Старуха наговорила еще что-то в этом же роде и, наконец, ушла.

В комнате было совсем темно. Я закрыл окошко и, не зажигая свечи, улегся спать; но в воображении моем долго еще стоял странный образ мужа старухиной барыни, который, сходя в могилу, приготовляясь сделаться перстью земною, даже сделавшись уже этою перстью, все-таки имел дела с гражданской палатой, оставил на земле доселе действующие контракты и счел необходимым привязать к своему бренному праху несчастную, к великому горю — живую супругу свою…

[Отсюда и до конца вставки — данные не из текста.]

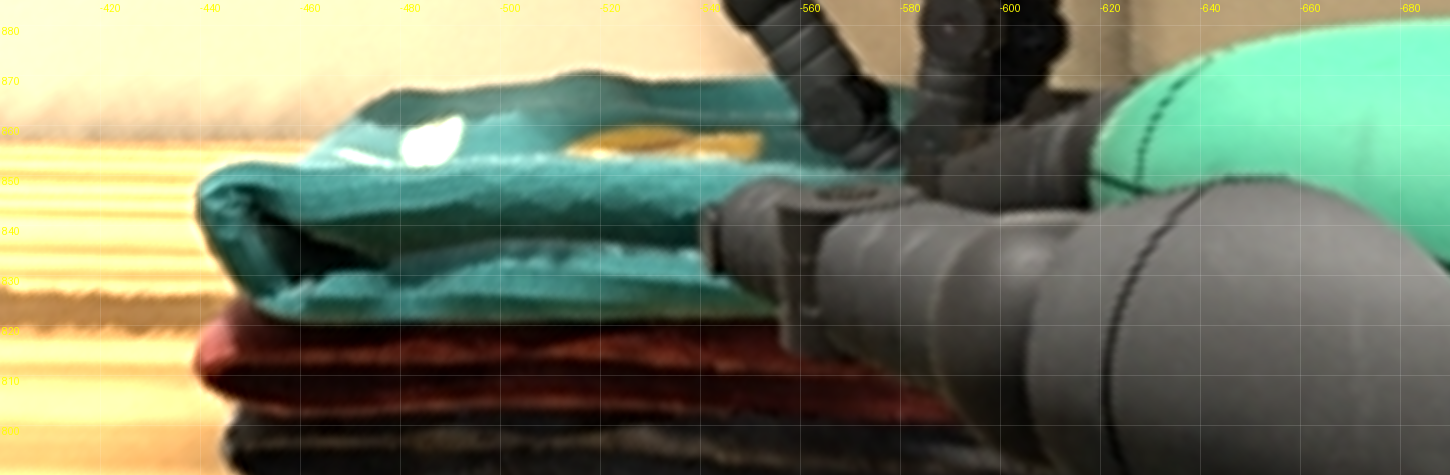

На следующее утро, стоя на крыльце постоялого двора и утирая плачущие глаза фартуком, старуха провожала в дорогу свою барыню. К маленькому старомодному тарантасику дворник подводил какую-то приземистую и широкую женщину в куцем стареньком салопике; дворник был без шапки и оказывал этой женщине почтение, ибо это и была несчастная жертва путей сообщения. Широкое, слегка рябоватое лицо ее было орошено слезами; голова, украшенная большим чепцом с крупными и шевелившимися оборками, падала то на одно, то на другое плечо, как это бывает у женщин, идущих за покойником; и не мудрено — барыня влезала в тарантас, где уже сидел ее губитель и хищник. Это была массивная фигура, плотно закутавшаяся в довольно подержанную шинель. Воротник совершенно закрывал его лицо, обнаруживая только вершину его староватого картуза и часть козырька. По этим судорожною рукою натянутым складкам шинели у воротника, по его полуобороту к публике, стоявшей на крыльце, и вообще по всей его фигуре, видимо жавшейся в угол тарантаса, можно было видеть, что этот, по всей вероятности больной, тронувшийся человек хочет спрятаться от взоров, от глаз — не только публики постоялого двора, но и вообще людей…

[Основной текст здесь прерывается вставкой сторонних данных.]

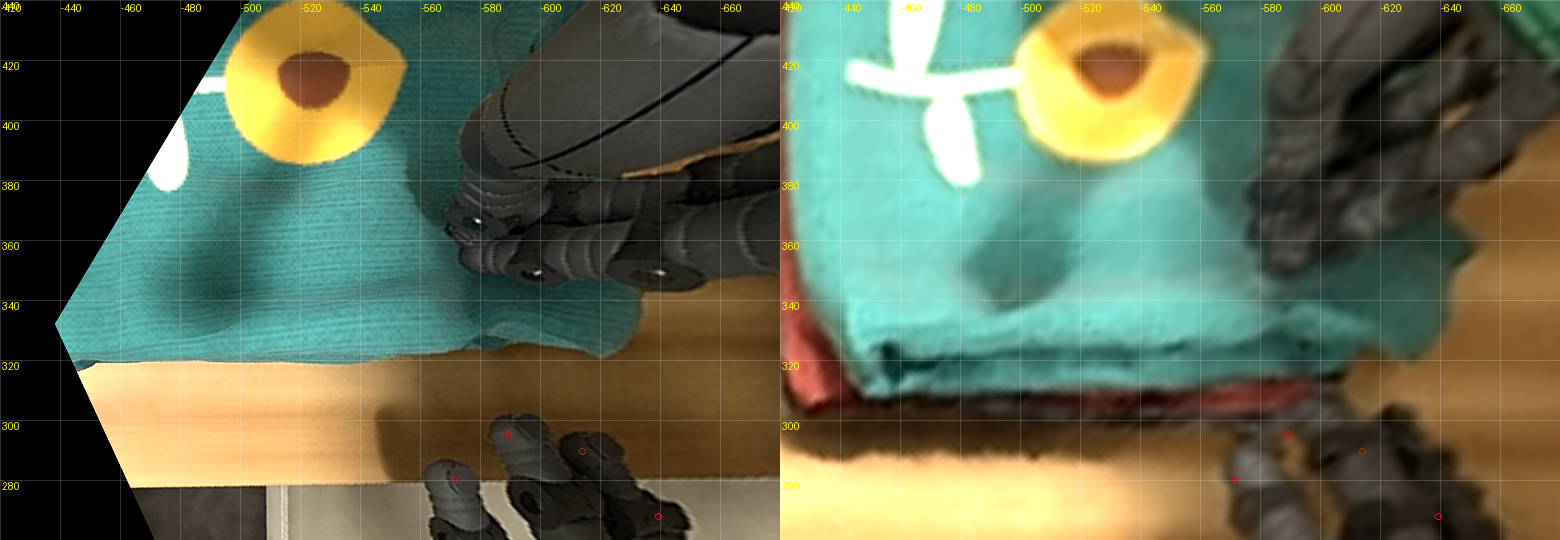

Коротенькие ноги несчастной барыни, ослабленные, кроме того, трогательностью минуты, долго путались и не могли попасть на подножку, так что на помощь к дворнику должна была тронуться и старуха. Наконец дело уладилось при общей мертвой тишине зрителей и главных действующих лиц. Едва барыня поместилась рядом с любимым злодеем, как он еще более подался в угол, вытянулся так, что весьма напоминал собою длинный ящик, какие обыкновенно возят землемеры с астролябией.

— Вся в стыду! Вся-то, вся-то в стыду! — плакалась баба вслед уезжавшей барыне.

— Как-кая дама! — с соболезнованием говорил дворник, качая головой и возвращаясь из-за ворот. — Погубил разбойник ни за что, ни про что.